Ползи от тех, кто в душу лезет грязными руками
И себе трибуну строит из цинковых гробов.
Домой
Середина девяностых на календаре,
И август — месяц снова форс-мажорный.
Раздавили капитана танком в Ханкале:
Он вызвался начать процесс переговорный.
А его сынок, чего-то напугавшись,
В детсадовский забор упёршись головой,
Ревел, и ни к кому не обращавшись,
Повторял одно и то же: «Я хочу домой».
Он в кулачке держал замятую конфетку,
А другой ладошкой слёзы растирал.
Они играли с папой в индейцев и разведку,
И он искренно, по-детски, по отцу скучал.
Он жить хотел по полной и запоем,
А время двигалось по загнутой прямой.
Он был в бегах, простреленный конвоем,
И, захлебываясь кровью, повторял:
«Я хочу домой».
ЧВК, алжирские болота,
В чернильной жиже белая луна.
В рукопашную идёт наёмная пехота,
Сегодня каждый только за себя.
Он ножом дорогу к жизни пробивал
И о чём-то говорил с самим собой.
Это он сквозь стиснутые зубы повторял
Одно и то же: «Я хочу домой».
Так продолжалась детская игра,
В которой ставят точку вместо запятой.
Он тогда долго плакал, пока мама не пришла,
И все в слезах они пошли домой.
Закалка
Кто-то скажет, что сталь закаляет в пыли
И запросто может булат отковать,
Но даже такой не увидит черты,
Под которую страшно людей загружать.
Если переполнялись сосуды ожиданий,
И сам уже помойным запахом пропах,
В призывах исчезают знаки препинаний,
И вместе с ними умирает личный страх.
И кто-то сам себя объявит прокурором
И будет отвоёвывать права,
И в исполненье своего же приговора
Себя заявит в роли палача.
Помойный запах из себя не истребить —
Это плод душевного измора.
Даже если всех неверных перебить,
Не избежать национального позора.
И закипят сосуды ожиданий,
Пузырясь кровавыми слезами.
И чтобы не терять своих завоеваний,
Раскуют дамаск корявыми слоями.
Говорят, что сабли закаляли на ветру,
Но карающий не может что-то изменить,
Он вдыхает только пустоту,
Пытаясь всех, кроме себя, винить.
К нам и мне
Судьба у маленькой собачки — до смерти быть щенком,
Ведь кому-то и тюрьма кажется приютом.
Никто не хвастается нажитым горбом,
Но свои даты отмечает праздничным салютом.

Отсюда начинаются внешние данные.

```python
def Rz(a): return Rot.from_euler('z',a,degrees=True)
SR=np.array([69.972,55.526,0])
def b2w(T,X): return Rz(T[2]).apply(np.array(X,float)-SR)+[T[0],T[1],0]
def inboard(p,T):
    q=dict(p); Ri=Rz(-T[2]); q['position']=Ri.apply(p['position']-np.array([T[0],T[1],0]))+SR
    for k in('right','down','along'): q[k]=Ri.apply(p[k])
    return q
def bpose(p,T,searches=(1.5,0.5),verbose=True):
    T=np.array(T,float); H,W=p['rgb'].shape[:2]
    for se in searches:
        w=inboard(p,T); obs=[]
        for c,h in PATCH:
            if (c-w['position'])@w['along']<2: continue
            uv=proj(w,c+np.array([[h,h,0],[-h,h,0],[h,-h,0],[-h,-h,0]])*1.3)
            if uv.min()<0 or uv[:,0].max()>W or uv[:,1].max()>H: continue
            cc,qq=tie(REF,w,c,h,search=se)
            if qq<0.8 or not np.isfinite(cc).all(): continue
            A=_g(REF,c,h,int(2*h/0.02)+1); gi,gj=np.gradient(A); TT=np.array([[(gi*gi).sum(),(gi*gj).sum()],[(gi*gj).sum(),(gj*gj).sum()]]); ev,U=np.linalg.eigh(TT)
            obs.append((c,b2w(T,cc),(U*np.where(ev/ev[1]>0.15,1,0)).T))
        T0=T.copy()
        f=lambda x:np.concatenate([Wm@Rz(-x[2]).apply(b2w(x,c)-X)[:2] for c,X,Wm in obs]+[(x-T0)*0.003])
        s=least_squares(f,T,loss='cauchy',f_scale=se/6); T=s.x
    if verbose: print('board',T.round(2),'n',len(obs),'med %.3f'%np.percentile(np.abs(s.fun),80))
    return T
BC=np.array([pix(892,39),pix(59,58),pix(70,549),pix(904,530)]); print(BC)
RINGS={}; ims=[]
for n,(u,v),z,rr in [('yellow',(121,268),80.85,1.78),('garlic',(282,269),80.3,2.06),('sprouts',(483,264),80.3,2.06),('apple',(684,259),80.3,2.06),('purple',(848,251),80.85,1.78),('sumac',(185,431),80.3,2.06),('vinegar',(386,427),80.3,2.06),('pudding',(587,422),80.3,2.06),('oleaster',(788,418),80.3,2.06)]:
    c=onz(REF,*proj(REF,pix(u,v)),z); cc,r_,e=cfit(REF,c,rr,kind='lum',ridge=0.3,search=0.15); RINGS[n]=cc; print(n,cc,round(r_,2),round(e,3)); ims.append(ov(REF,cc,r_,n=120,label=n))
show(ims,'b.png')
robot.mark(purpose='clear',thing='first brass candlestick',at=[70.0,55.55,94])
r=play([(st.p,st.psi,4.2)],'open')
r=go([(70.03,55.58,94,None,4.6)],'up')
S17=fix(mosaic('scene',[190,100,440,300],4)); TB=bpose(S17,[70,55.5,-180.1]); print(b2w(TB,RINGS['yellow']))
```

Осень к нам приходит очень тихо,
А в маленьком сердечке — огромная тоска:
В двери к нам уже постучалось лихо,
И в непробудном сне звонят в колокола.
Дни пришли, когда мы стали неудобны,
Но даровано с небес право говорить.
Великие на многое способны,
Только собственную смерть не могут отменить.
Наверное, это всё, что нас объединяет —
Страх смерти и последняя черта,
А в повседневности пусть каждый понимает,
Что когда надо — сам ответит за себя.
Под каждым флагом прославляется свобода,
А каждое рожденье — это крик и плач,
Но во всей истории человеческого рода
За каждой революцией всегда стоял палач.
Осень к нам приходит очень тихо
И, крадучись, уходит в никуда,
Не потому что полная трусиха —
Она нам оставляет нерешёнными дела.
Ко дню Крещения
С расцветшего шиповника сладкий аромат,
И брызги жёлтых одуванчиков на мятой простыне.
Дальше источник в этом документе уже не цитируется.